This post introduces the concepts behind Seabird, an app framework for building discoverable and scriptable apps. A discoverable app onboards new users by teaching app functionality via an agent; a scriptable app lets experienced users compose app functions together with the agent to get more done, faster.
This is the first of a multi-part series introducing Seabird. If you want to stay in the loop, I will send update emails to signups at Seabird.dev. Otherwise, check back here in a few days for the next post.
Motivation
The prototypical app is GUI-driven. If it offers an agent, that agent is usually a floating chatbox in the bottom right corner of the window. The agent supports less than half of the app's functionality. It likely does not know what the user is doing right now in the app.
This agent is more toy than tool. We can do much, much better.
Seabird's motivating axiom is that an in-app agent is useful iff understanding and interface are merged with the GUI. An agent that understands only half of app context or functionality is mostly useless. Nothing is more frustrating than asking a question and receiving an unrelated answer, or issuing a command for a simple GUI task and being told the agent cannot do it.

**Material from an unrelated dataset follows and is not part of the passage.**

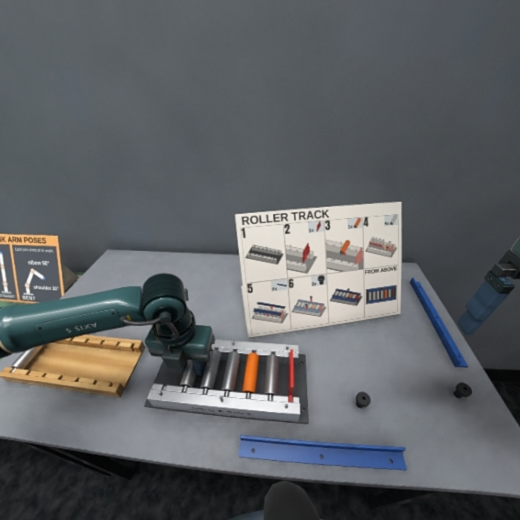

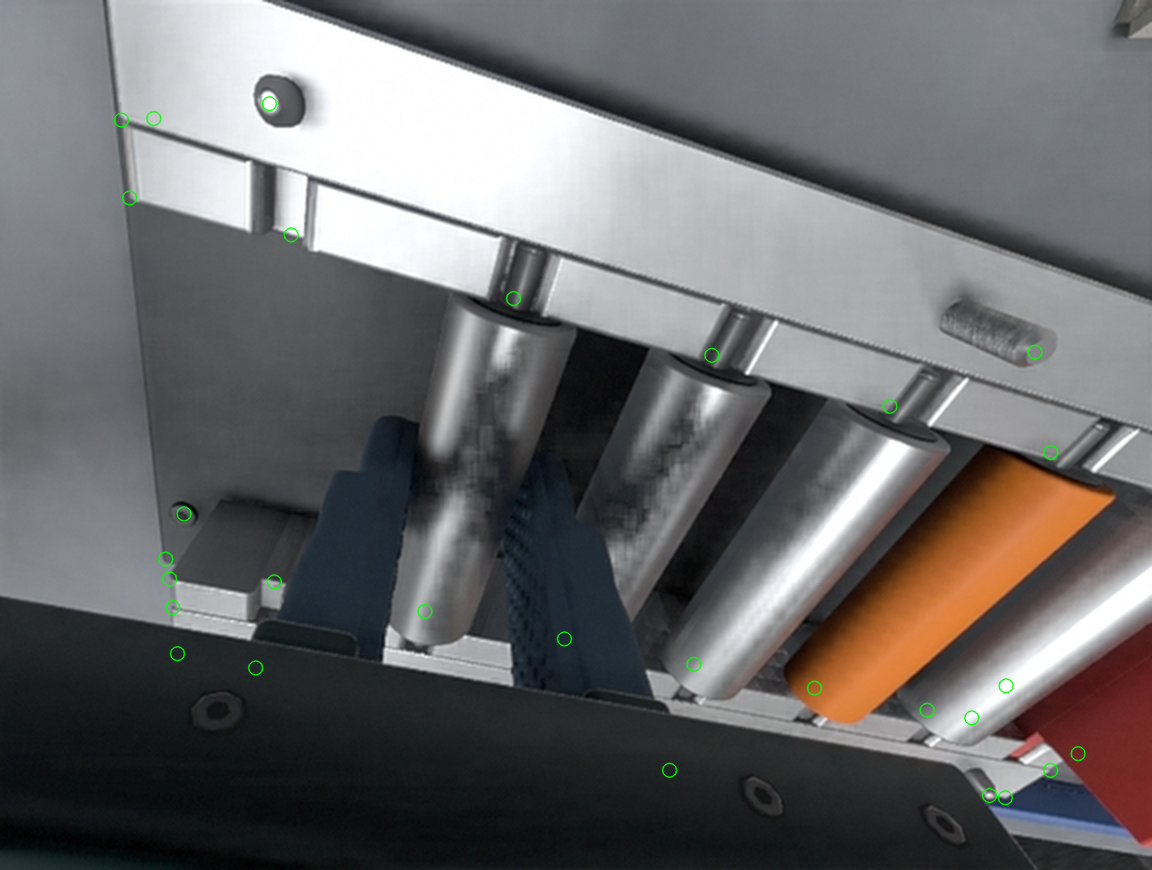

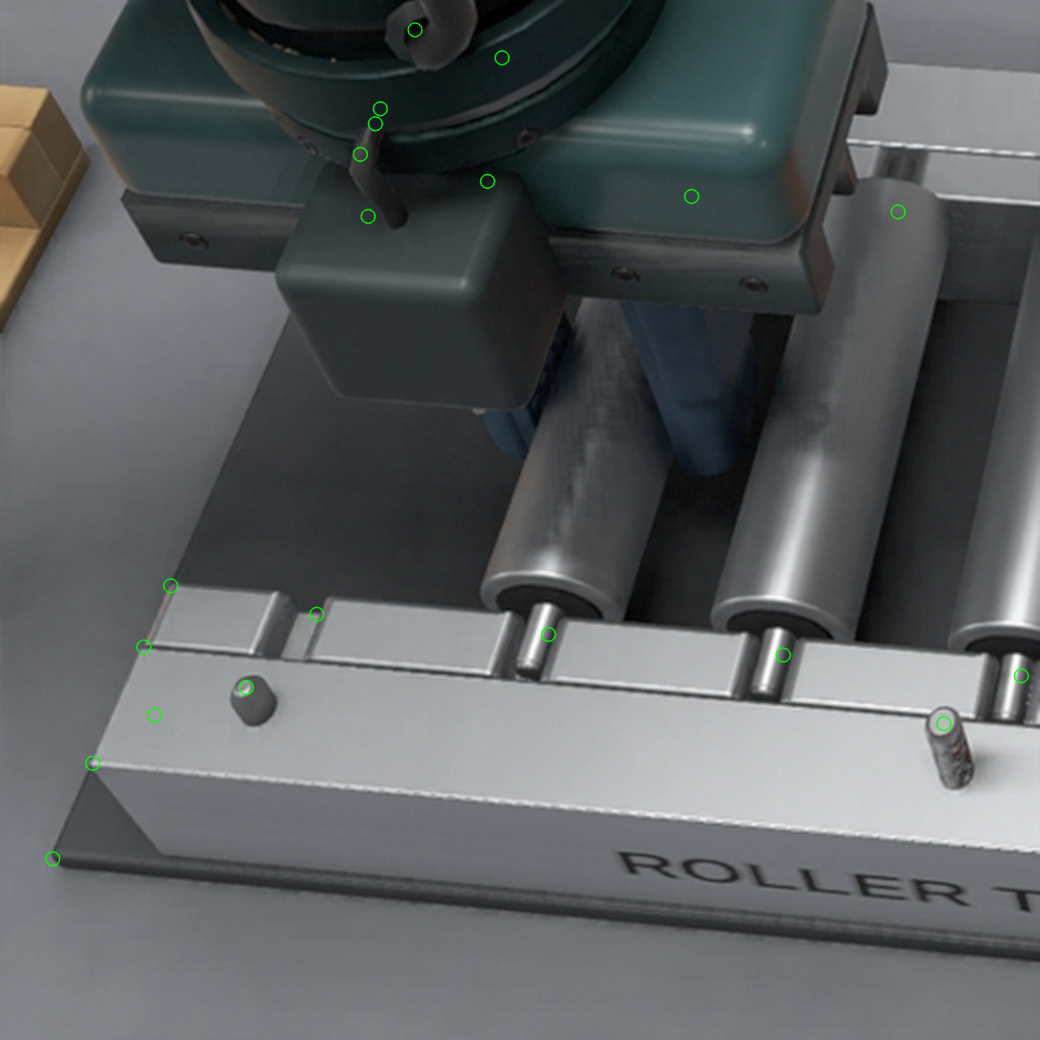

A discoverable app is one that anyone can pick up and use. Each new user walks an app's learning curve to discover how it works, and if the curve is too steep, the user will bounce. An agent can lower the learning curve by giving the user an outlet for “how do I…” questions and providing interactive tutorials. The more complex an app is, the more it benefits from discovery via natural language requests.
A scriptable app is one where the user can bypass tedious or repetitive work. Contemporary language models are capable of translating single requests into a suite of tool calls, each of which might have taken many seconds or minutes to manually configure and run. With such automation, the human user fundamentally controls the request without being forced to click around manually.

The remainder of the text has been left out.